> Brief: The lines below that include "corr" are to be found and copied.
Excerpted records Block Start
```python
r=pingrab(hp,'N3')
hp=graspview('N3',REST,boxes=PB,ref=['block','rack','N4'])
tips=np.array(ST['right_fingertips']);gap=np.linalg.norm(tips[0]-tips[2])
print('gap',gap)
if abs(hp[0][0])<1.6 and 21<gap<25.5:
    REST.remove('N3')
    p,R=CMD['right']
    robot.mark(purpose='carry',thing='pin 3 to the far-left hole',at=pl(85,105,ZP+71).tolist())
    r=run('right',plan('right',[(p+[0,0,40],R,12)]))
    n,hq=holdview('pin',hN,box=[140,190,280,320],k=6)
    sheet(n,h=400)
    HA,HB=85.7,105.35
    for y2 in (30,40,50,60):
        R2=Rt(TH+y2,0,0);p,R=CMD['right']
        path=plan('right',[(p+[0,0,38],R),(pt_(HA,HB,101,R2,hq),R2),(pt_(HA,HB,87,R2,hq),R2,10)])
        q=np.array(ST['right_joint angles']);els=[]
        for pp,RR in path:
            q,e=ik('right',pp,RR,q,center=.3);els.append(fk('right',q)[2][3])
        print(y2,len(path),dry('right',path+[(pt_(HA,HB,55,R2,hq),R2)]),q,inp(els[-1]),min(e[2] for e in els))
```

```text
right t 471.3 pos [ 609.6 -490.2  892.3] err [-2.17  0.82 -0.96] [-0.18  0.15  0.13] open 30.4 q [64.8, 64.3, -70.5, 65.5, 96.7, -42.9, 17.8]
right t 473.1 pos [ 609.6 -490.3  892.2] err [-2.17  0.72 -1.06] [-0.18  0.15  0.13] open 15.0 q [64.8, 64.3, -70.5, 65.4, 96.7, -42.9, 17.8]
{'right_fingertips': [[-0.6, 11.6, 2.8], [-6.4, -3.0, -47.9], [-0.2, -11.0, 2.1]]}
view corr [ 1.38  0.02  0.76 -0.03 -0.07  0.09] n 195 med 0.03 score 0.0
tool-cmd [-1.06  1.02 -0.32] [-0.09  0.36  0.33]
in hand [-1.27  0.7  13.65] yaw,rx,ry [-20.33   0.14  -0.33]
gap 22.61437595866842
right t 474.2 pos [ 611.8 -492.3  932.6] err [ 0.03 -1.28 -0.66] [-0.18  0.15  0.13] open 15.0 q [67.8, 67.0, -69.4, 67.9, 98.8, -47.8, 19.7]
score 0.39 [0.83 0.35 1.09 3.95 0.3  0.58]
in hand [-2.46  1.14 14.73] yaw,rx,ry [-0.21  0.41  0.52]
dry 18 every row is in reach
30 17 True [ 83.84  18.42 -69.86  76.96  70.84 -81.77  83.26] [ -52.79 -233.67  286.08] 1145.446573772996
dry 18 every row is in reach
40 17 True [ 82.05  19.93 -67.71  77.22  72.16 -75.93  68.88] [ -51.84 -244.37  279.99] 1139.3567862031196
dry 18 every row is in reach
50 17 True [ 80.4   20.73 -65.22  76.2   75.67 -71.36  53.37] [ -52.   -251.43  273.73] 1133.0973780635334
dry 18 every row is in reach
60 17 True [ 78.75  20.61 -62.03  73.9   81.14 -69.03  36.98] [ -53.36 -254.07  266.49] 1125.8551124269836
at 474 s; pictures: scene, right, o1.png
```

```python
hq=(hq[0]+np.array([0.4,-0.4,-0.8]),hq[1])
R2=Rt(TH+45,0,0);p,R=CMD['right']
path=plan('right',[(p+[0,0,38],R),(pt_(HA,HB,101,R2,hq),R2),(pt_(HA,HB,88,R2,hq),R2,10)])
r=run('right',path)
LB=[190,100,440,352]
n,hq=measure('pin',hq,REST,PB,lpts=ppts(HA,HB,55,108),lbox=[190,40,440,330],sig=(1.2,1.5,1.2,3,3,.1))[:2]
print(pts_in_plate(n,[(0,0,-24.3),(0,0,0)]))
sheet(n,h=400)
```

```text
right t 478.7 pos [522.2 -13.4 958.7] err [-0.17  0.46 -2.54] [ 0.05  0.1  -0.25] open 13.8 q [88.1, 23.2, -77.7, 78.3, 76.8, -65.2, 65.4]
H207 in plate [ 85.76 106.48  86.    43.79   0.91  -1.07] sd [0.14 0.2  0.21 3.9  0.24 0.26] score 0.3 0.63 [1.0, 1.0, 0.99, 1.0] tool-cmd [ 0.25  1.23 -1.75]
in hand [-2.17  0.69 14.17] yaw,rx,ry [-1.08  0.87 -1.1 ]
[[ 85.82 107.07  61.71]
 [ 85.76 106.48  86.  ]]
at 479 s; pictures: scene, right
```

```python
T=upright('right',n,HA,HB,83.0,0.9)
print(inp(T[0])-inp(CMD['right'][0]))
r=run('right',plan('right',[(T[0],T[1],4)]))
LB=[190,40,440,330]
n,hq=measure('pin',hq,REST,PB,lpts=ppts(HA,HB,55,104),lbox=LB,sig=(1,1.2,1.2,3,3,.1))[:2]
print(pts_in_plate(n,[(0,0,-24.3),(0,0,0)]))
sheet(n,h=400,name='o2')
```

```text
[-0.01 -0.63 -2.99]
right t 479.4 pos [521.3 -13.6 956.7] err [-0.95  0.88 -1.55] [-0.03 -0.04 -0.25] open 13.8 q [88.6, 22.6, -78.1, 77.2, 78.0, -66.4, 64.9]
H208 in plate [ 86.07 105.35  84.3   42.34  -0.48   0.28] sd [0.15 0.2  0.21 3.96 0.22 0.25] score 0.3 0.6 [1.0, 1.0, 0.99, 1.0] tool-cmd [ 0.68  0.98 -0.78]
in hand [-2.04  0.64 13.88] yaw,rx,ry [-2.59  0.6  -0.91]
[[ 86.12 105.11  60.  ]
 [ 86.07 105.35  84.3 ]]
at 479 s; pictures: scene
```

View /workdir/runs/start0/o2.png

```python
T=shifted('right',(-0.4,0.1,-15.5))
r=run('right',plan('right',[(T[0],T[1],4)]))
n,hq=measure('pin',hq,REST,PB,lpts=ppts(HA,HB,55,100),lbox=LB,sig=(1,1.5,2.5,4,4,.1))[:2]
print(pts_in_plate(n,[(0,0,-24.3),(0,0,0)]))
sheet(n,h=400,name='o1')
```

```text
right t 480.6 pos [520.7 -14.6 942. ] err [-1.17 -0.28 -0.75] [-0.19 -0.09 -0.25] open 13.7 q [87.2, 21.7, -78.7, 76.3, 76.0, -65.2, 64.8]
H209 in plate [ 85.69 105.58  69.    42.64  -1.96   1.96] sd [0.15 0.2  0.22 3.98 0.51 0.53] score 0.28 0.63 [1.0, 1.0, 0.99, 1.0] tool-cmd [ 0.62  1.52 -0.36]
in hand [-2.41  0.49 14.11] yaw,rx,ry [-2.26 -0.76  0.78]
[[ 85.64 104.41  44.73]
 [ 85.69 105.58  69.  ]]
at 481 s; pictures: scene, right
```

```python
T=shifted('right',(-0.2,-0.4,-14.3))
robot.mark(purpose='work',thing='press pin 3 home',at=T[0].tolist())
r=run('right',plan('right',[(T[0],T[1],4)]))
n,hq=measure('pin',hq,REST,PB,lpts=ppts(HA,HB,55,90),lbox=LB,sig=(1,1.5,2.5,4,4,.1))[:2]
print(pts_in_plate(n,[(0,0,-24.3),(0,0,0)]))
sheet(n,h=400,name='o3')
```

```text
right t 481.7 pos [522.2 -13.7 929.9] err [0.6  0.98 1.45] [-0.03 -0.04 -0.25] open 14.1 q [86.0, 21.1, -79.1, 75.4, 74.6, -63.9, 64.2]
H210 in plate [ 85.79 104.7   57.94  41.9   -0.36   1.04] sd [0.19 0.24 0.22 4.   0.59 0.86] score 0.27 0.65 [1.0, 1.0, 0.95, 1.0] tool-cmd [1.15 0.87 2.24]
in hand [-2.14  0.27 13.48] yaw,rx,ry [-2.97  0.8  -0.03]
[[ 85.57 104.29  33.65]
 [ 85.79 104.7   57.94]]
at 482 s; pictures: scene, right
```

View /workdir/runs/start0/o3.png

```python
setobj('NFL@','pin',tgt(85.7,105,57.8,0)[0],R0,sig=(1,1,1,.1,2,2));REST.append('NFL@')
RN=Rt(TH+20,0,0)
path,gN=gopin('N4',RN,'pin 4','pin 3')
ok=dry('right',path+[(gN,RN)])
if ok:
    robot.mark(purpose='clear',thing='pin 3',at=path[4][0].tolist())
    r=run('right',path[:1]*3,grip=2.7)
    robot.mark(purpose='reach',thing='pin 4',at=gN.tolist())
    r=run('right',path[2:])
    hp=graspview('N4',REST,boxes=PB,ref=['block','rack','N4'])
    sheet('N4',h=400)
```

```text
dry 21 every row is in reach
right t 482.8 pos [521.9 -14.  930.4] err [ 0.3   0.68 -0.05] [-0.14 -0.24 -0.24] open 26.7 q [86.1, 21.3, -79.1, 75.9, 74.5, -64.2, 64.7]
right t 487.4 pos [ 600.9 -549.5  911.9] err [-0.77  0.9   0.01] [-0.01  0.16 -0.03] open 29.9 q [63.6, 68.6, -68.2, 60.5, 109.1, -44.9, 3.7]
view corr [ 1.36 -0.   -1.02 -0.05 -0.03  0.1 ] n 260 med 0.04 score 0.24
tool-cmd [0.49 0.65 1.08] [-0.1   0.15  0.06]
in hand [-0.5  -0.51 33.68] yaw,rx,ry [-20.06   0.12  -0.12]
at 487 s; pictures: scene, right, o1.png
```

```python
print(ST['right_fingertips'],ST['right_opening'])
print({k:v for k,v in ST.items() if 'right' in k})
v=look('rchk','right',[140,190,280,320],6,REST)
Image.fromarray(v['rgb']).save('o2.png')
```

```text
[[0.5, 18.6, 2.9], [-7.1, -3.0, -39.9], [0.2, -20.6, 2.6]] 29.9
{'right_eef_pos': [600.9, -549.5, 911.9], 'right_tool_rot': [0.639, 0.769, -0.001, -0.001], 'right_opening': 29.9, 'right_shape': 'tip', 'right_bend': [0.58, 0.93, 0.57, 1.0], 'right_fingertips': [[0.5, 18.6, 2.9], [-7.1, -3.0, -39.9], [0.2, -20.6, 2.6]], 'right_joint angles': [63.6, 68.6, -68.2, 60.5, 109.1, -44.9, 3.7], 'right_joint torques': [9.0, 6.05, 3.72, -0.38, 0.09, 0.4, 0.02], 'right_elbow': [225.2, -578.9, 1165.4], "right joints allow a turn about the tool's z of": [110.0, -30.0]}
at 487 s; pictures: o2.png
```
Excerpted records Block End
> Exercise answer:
view corr [ 1.38  0.02  0.76 -0.03 -0.07  0.09] n 195 med 0.03 score 0.0
view corr [ 1.36 -0.   -1.02 -0.05 -0.03  0.1 ] n 260 med 0.04 score 0.24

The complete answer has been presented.